Bush defended Texas executions on the grounds that those found guilty
"had full access to the courts. They ve had full access to
a fair trial." This is the response of many conservatives,
and it would be a good one if trials were fair.
But
what if trials are not fair and conviction is not a reliable indicator
of guilt? After five years of research culminating in our recent
book, The Tyranny of Good Intentions, Larry Stratton and I found
that the legal principles that guarantee a fair trial have been
eroded by both good and bad intentions.
William
Blackstone called these principles "the Rights of Englishmen."
Achieved through centuries of struggle to make law accountable and
justice just, the Rights of Englishmen insure that law is a shield
for the innocent and not a weapon in the hands of prosecutors. Liberals
and conservatives alike, in chasing after their favorite devils
drug dealers, environmental polluters, white-collar criminals, and
child abusers have reduced these protective principles to shadows
of their former selves.
The
Rights of Englishmen are: due process, the attorney-client privilege,
equality before the law, the right to confront adverse witnesses,
and the prohibitions against attacking a person through his property,
bills of attainder, self-incrimination, retroactive law, and crimes
without intent.
Each
of these protective principles has been breached. Today prosecutors
create bills of attainder by tailoring novel interpretations of
law to fit the targeted defendant. A favorite tactic is to criminalize
civil infractions, as in the Charles Keating savings and loan case.
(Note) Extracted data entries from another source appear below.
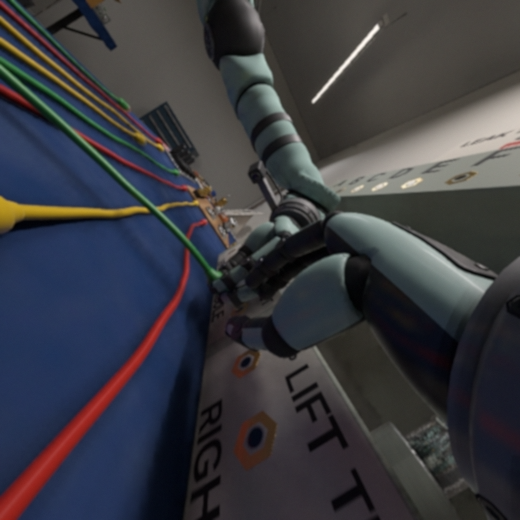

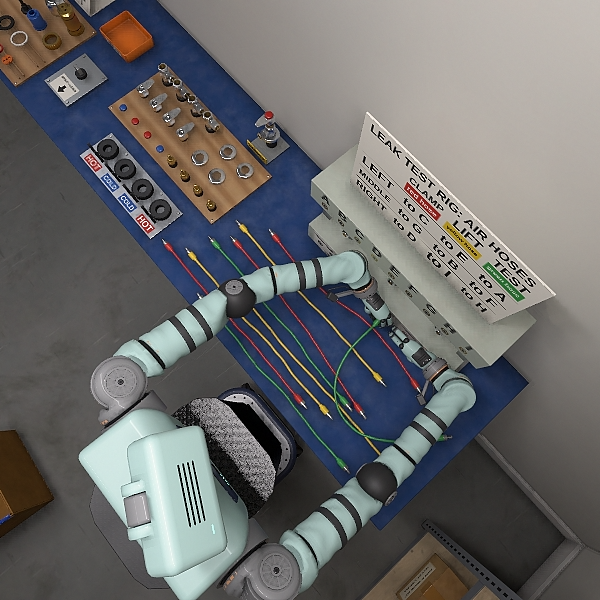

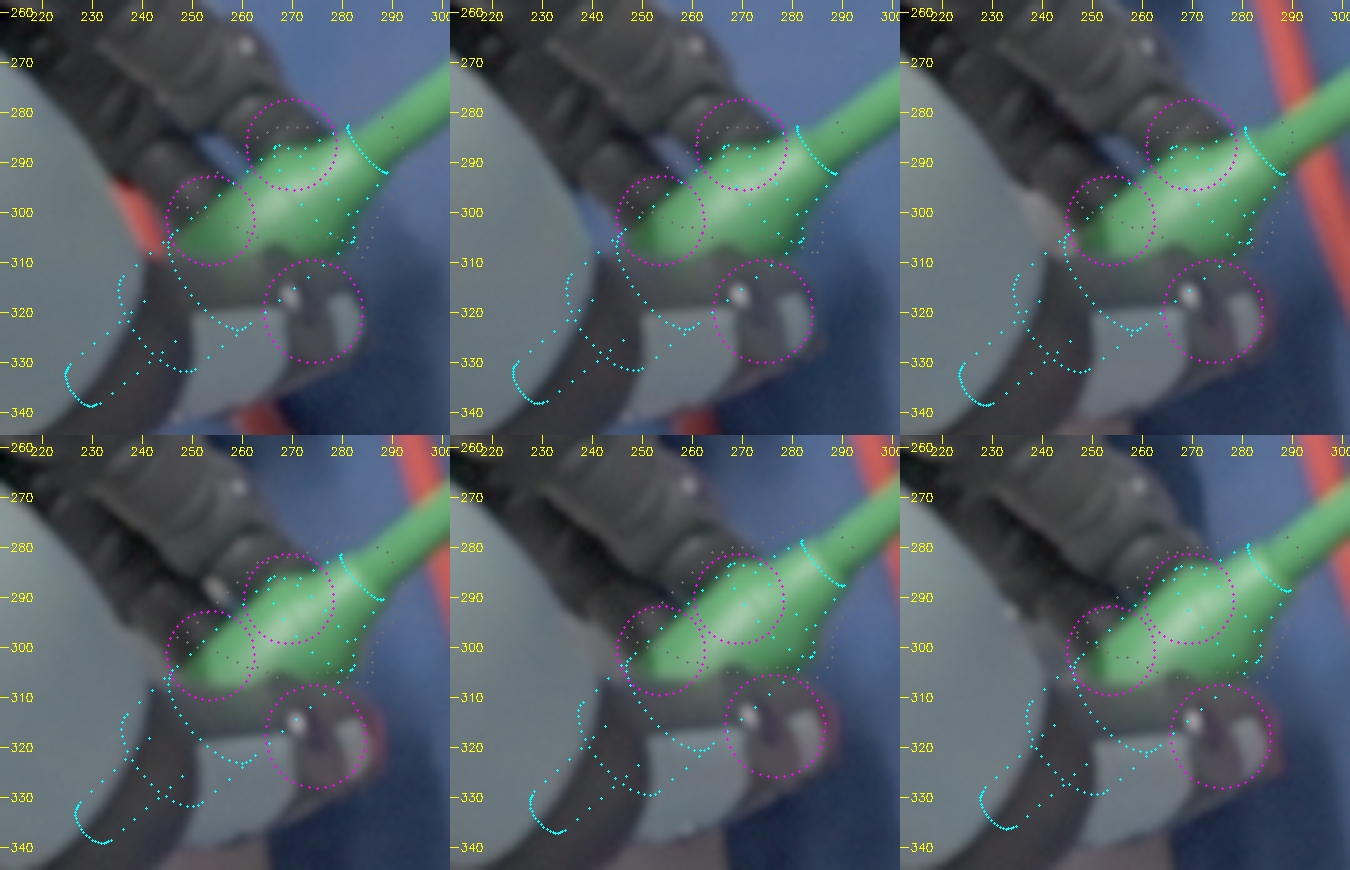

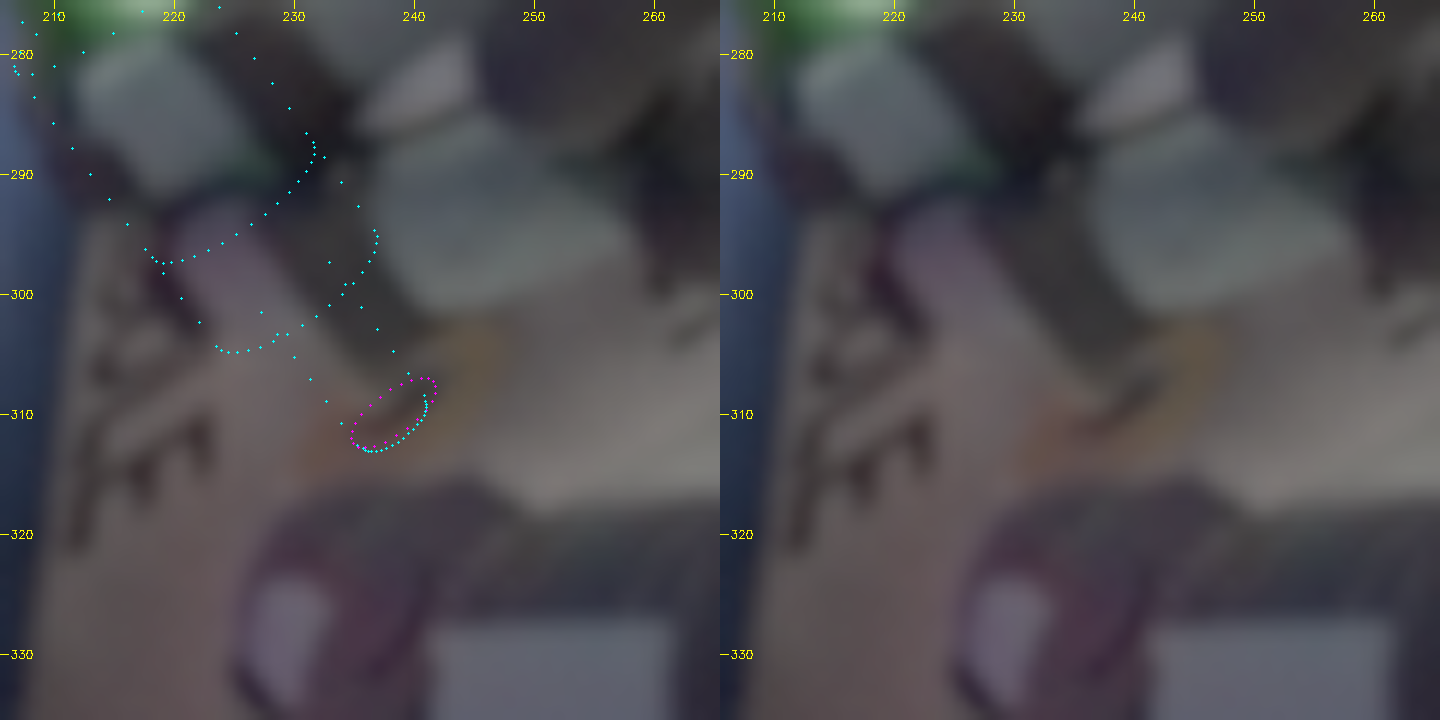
We have indictments and trials based not on a statutory violation
but on a prosecutor's "novel theory," as in the Clark
Clifford and Robert Altman case. Even accidents and mistakes in
filling out government forms have been criminalized, as in the Exxon
Valdez and Benjamin Lacy cases. The ancient principle of mens rea
no crime without intent has been obliterated.
Keating
was convicted of a crime that did not exist until he was charged
with it. Keating was caught up in the finger-pointing that resulted
when ill-considered federal policies caused the collapse of the
S&L's and depleted the deposit insurance fund. Bonds issued
by Keating's Lincoln Savings & Loan lost value. Some bond owners
claimed that salesmen had assured them that the bonds were federally
insured. Under civil tort liability, a case could have been made
that the parent organization was economically liable to the bondholders,
if misrepresentation about the bonds security could be proved. Instead,
prosecutors, with Judge Lance Ito's acquiescence, transformed the
civil tort doctrine into a felony. Keating was held criminally liable
for the actions of subordinates even though he neither knew about
nor approved of the alleged misrepresentations of the bonds security.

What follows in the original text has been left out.